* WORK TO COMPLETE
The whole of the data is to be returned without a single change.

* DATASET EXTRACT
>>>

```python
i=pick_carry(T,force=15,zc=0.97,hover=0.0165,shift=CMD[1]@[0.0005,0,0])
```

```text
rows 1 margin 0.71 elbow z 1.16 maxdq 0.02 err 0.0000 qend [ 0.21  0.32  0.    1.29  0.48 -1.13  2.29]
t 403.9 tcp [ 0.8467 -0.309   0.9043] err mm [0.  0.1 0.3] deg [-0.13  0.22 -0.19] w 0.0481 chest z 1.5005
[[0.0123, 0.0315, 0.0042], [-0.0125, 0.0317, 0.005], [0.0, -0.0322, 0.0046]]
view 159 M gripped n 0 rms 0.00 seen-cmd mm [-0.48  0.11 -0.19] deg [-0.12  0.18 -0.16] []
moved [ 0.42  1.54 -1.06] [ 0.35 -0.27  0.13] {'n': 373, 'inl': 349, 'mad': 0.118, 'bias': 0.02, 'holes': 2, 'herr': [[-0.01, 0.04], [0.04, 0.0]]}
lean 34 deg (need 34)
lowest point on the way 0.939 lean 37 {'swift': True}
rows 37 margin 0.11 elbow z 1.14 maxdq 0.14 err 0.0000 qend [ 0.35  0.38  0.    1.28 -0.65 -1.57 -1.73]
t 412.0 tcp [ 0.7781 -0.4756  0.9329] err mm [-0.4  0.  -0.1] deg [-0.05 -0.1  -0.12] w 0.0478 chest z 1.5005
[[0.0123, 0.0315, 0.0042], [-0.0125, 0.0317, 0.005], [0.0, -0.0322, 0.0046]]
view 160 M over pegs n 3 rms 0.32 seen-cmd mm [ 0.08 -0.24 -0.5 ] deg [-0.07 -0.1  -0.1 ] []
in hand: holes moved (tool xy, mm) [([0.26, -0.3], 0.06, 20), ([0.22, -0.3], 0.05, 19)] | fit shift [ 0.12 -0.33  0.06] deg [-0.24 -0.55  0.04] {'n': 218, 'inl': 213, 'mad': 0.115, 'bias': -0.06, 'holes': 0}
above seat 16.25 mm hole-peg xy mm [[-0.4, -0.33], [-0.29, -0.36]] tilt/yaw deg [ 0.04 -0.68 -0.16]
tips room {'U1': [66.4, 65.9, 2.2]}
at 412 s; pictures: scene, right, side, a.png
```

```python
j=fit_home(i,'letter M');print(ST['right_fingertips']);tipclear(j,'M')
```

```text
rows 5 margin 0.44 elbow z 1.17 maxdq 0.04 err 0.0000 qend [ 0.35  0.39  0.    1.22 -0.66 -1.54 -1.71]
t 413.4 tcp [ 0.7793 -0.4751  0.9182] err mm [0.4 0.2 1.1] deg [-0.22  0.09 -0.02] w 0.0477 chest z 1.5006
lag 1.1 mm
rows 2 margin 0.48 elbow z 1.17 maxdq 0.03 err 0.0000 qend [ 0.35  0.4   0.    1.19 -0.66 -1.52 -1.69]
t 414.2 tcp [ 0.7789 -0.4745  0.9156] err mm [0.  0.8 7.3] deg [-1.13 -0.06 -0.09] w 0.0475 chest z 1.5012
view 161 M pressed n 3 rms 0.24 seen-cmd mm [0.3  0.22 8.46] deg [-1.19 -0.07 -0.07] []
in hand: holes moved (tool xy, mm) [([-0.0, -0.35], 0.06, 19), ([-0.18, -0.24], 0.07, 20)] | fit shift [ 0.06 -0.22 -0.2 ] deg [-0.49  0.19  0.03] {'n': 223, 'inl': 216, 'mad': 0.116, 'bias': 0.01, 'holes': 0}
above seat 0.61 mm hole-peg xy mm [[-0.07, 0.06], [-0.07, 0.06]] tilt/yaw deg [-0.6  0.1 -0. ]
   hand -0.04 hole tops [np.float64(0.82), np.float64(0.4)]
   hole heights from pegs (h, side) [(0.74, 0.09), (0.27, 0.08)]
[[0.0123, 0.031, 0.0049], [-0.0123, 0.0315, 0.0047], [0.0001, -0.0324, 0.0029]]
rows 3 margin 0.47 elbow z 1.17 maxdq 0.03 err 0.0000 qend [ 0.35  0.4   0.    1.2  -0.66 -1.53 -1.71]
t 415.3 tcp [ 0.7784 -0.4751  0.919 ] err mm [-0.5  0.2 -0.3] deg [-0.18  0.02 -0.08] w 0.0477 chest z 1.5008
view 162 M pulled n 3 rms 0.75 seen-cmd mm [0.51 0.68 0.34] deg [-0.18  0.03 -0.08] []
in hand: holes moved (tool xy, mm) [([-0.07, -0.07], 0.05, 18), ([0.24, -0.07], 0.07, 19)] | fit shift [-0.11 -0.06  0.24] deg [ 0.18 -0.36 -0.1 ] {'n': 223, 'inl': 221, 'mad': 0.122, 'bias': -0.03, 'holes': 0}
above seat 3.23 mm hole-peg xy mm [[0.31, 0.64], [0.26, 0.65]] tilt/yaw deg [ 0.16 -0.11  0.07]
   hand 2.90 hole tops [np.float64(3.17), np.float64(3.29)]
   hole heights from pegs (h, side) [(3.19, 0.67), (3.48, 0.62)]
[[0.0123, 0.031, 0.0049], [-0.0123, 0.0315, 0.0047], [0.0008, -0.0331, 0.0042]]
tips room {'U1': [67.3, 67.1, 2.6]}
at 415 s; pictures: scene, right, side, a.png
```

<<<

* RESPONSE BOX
```python
i=pick_carry(T,force=15,zc=0.97,hover=0.0165,shift=CMD[1]@[0.0005,0,0])
```

```text
rows 1 margin 0.71 elbow z 1.16 maxdq 0.02 err 0.0000 qend [ 0.21  0.32  0.    1.29  0.48 -1.13  2.29]
t 403.9 tcp [ 0.8467 -0.309   0.9043] err mm [0.  0.1 0.3] deg [-0.13  0.22 -0.19] w 0.0481 chest z 1.5005
[[0.0123, 0.0315, 0.0042], [-0.0125, 0.0317, 0.005], [0.0, -0.0322, 0.0046]]
view 159 M gripped n 0 rms 0.00 seen-cmd mm [-0.48  0.11 -0.19] deg [-0.12  0.18 -0.16] []
moved [ 0.42  1.54 -1.06] [ 0.35 -0.27  0.13] {'n': 373, 'inl': 349, 'mad': 0.118, 'bias': 0.02, 'holes': 2, 'herr': [[-0.01, 0.04], [0.04, 0.0]]}
lean 34 deg (need 34)
lowest point on the way 0.939 lean 37 {'swift': True}
rows 37 margin 0.11 elbow z 1.14 maxdq 0.14 err 0.0000 qend [ 0.35  0.38  0.    1.28 -0.65 -1.57 -1.73]
t 412.0 tcp [ 0.7781 -0.4756  0.9329] err mm [-0.4  0.  -0.1] deg [-0.05 -0.1  -0.12] w 0.0478 chest z 1.5005
[[0.0123, 0.0315, 0.0042], [-0.0125, 0.0317, 0.005], [0.0, -0.0322, 0.0046]]
view 160 M over pegs n 3 rms 0.32 seen-cmd mm [ 0.08 -0.24 -0.5 ] deg [-0.07 -0.1  -0.1 ] []
in hand: holes moved (tool xy, mm) [([0.26, -0.3], 0.06, 20), ([0.22, -0.3], 0.05, 19)] | fit shift [ 0.12 -0.33  0.06] deg [-0.24 -0.55  0.04] {'n': 218, 'inl': 213, 'mad': 0.115, 'bias': -0.06, 'holes': 0}
above seat 16.25 mm hole-peg xy mm [[-0.4, -0.33], [-0.29, -0.36]] tilt/yaw deg [ 0.04 -0.68 -0.16]
tips room {'U1': [66.4, 65.9, 2.2]}
at 412 s; pictures: scene, right, side, a.png
```

```python
j=fit_home(i,'letter M');print(ST['right_fingertips']);tipclear(j,'M')
```

```text
rows 5 margin 0.44 elbow z 1.17 maxdq 0.04 err 0.0000 qend [ 0.35  0.39  0.    1.22 -0.66 -1.54 -1.71]
t 413.4 tcp [ 0.7793 -0.4751  0.9182] err mm [0.4 0.2 1.1] deg [-0.22  0.09 -0.02] w 0.0477 chest z 1.5006
lag 1.1 mm
rows 2 margin 0.48 elbow z 1.17 maxdq 0.03 err 0.0000 qend [ 0.35  0.4   0.    1.19 -0.66 -1.52 -1.69]
t 414.2 tcp [ 0.7789 -0.4745  0.9156] err mm [0.  0.8 7.3] deg [-1.13 -0.06 -0.09] w 0.0475 chest z 1.5012
view 161 M pressed n 3 rms 0.24 seen-cmd mm [0.3  0.22 8.46] deg [-1.19 -0.07 -0.07] []
in hand: holes moved (tool xy, mm) [([-0.0, -0.35], 0.06, 19), ([-0.18, -0.24], 0.07, 20)] | fit shift [ 0.06 -0.22 -0.2 ] deg [-0.49  0.19  0.03] {'n': 223, 'inl': 216, 'mad': 0.116, 'bias': 0.01, 'holes': 0}
above seat 0.61 mm hole-peg xy mm [[-0.07, 0.06], [-0.07, 0.06]] tilt/yaw deg [-0.6  0.1 -0. ]
   hand -0.04 hole tops [np.float64(0.82), np.float64(0.4)]
   hole heights from pegs (h, side) [(0.74, 0.09), (0.27, 0.08)]
[[0.0123, 0.031, 0.0049], [-0.0123, 0.0315, 0.0047], [0.0001, -0.0324, 0.0029]]
rows 3 margin 0.47 elbow z 1.17 maxdq 0.03 err 0.0000 qend [ 0.35  0.4   0.    1.2  -0.66 -1.53 -1.71]
t 415.3 tcp [ 0.7784 -0.4751  0.919 ] err mm [-0.5  0.2 -0.3] deg [-0.18  0.02 -0.08] w 0.0477 chest z 1.5008
view 162 M pulled n 3 rms 0.75 seen-cmd mm [0.51 0.68 0.34] deg [-0.18  0.03 -0.08] []
in hand: holes moved (tool xy, mm) [([-0.07, -0.07], 0.05, 18), ([0.24, -0.07], 0.07, 19)] | fit shift [-0.11 -0.06  0.24] deg [ 0.18 -0.36 -0.1 ] {'n': 223, 'inl': 221, 'mad': 0.122, 'bias': -0.03, 'holes': 0}
above seat 3.23 mm hole-peg xy mm [[0.31, 0.64], [0.26, 0.65]] tilt/yaw deg [ 0.16 -0.11  0.07]
   hand 2.90 hole tops [np.float64(3.17), np.float64(3.29)]
   hole heights from pegs (h, side) [(3.19, 0.67), (3.48, 0.62)]
[[0.0123, 0.031, 0.0049], [-0.0123, 0.0315, 0.0047], [0.0008, -0.0331, 0.0042]]
tips room {'U1': [67.3, 67.1, 2.6]}
at 415 s; pictures: scene, right, side, a.png
```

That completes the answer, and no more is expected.